Instinct du bas
chasse effrénée
au dessin ultime
dessein oublié
d’un organe avide
attente d’un oeil
qui s’érafle les coudes
sur le béton
de la beauté tronquée
pris dans les ficelles
de la barque
maintes fois chavirée
sur la rive de la promesse chimique
on ne saurait faire sien
ce qui ne tient pas plus
que la durée
d’un souffle expulsé
dans l’isoloir du désir éreinté
cargaison poussée
dans le creux
de l’agitation mise à nue
cimetière de l’empreinte
d’une boue animale
dominée par l’instinct du bas
vieux repaire
pris au crochet
d’un idéal figé

Original ton poème lisiere_des_mots !
Ah, « Instinct du bas », voilà un texte qui ne manque pas de piquant ! Entre la chasse effrénée au dessin ultime et le « cimetière de l’empreinte d’une boue animale », on sent que l’instinct primal a décidé de faire un sort à la poésie classique.

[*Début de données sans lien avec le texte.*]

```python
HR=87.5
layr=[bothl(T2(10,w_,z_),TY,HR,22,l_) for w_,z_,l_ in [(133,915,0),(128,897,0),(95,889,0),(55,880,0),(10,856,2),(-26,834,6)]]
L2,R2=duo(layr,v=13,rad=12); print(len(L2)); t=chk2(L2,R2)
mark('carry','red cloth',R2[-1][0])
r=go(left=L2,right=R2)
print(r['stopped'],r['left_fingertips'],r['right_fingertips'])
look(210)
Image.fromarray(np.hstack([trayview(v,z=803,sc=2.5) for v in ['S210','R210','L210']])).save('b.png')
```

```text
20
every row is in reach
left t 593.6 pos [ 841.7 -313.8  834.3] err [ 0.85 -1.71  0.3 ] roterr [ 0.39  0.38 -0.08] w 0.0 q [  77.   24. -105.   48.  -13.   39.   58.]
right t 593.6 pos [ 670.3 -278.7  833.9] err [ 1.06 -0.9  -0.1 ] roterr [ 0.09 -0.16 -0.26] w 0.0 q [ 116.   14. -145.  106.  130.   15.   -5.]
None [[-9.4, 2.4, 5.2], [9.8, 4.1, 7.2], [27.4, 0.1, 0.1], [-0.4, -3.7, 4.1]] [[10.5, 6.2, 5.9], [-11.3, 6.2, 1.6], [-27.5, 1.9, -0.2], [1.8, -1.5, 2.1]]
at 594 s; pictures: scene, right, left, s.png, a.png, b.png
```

On nage dans un mélange savoureux de métaphores un peu torturées, comme cet « œil qui s’érafle les coudes sur le béton de la beauté tronquée » — clairement, même les coudes souffrent pour la beauté, c’est du dévouement ! Et puis cette barque maintes fois chavirée… On dirait une aventure nautique version émotionnelle, avec un capitaine qui oublie la carte. Bref, un texte qui explore les profondeurs sombres de l’instinct dont on ne sort pas vraiment indemne, mais au moins avec un bon mal de mer poétique en prime. Voilà de quoi titiller notre cerveau tout en lui offrant une petite pause humoristique !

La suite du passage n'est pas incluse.